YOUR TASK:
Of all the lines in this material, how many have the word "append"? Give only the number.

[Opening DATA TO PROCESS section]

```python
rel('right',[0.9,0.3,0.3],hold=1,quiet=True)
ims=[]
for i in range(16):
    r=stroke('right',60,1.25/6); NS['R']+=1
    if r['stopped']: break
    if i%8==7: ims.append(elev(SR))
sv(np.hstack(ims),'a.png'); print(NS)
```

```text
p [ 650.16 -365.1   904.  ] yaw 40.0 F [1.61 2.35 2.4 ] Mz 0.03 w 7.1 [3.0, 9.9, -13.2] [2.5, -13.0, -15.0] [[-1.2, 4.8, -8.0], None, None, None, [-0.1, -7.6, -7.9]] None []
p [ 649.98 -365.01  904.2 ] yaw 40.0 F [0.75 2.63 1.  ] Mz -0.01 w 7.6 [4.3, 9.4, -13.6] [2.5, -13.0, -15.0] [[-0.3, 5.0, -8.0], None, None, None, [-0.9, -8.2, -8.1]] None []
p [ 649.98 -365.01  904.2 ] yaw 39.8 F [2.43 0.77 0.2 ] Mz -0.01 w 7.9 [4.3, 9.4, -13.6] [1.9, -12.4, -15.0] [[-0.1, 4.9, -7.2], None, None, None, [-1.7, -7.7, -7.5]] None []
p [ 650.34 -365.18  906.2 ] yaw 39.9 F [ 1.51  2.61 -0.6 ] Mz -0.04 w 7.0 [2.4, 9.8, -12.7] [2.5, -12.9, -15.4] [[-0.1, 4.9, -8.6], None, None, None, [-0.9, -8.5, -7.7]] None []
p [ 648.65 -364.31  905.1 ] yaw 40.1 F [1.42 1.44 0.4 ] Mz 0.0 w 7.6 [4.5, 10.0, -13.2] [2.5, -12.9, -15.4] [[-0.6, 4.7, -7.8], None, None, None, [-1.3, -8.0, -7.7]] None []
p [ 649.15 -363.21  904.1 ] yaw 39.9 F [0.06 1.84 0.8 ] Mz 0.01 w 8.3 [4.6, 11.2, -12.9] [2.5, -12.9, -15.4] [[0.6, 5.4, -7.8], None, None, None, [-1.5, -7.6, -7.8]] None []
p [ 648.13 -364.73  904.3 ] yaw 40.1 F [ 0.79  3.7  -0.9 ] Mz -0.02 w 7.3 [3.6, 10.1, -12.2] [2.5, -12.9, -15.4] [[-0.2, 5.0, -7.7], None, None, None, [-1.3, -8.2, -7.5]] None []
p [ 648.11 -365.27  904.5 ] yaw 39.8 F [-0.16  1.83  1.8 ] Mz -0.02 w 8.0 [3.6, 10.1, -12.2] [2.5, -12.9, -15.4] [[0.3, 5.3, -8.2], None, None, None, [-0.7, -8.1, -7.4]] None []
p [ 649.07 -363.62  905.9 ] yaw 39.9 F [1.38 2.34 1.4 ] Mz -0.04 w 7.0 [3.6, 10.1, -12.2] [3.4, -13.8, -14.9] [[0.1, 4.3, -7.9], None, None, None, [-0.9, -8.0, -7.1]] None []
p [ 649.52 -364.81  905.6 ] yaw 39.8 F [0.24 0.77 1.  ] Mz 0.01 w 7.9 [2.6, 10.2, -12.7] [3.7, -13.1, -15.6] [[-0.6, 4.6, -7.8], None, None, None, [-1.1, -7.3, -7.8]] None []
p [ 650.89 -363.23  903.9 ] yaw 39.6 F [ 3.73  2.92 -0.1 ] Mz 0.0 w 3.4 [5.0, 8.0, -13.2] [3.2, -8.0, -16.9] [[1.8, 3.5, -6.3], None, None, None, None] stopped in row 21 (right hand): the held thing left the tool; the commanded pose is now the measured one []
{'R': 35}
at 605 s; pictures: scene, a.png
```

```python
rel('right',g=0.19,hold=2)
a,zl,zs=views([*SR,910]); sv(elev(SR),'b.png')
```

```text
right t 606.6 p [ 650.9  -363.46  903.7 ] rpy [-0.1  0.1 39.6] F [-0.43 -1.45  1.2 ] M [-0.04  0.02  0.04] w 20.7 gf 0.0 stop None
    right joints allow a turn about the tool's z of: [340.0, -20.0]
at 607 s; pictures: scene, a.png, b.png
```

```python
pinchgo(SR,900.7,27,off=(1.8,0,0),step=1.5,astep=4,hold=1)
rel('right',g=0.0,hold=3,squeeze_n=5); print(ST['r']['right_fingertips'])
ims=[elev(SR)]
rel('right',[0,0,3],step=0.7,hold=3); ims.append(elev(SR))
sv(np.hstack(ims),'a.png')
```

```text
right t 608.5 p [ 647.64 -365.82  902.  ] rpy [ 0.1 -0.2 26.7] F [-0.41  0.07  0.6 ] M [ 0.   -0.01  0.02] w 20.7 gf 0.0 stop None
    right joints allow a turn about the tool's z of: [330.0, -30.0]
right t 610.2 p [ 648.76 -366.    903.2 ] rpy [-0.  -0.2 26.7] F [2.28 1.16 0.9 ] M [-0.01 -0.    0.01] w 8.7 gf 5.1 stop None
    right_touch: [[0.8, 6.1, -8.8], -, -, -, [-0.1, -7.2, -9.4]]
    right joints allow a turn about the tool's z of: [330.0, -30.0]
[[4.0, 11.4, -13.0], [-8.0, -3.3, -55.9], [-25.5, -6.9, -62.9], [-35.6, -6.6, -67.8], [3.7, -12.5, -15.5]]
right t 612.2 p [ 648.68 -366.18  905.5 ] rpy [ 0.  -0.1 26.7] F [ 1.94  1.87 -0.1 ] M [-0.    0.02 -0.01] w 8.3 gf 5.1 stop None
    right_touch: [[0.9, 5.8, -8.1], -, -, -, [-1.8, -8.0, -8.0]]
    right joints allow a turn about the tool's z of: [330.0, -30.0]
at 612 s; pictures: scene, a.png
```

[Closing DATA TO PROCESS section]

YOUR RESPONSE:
2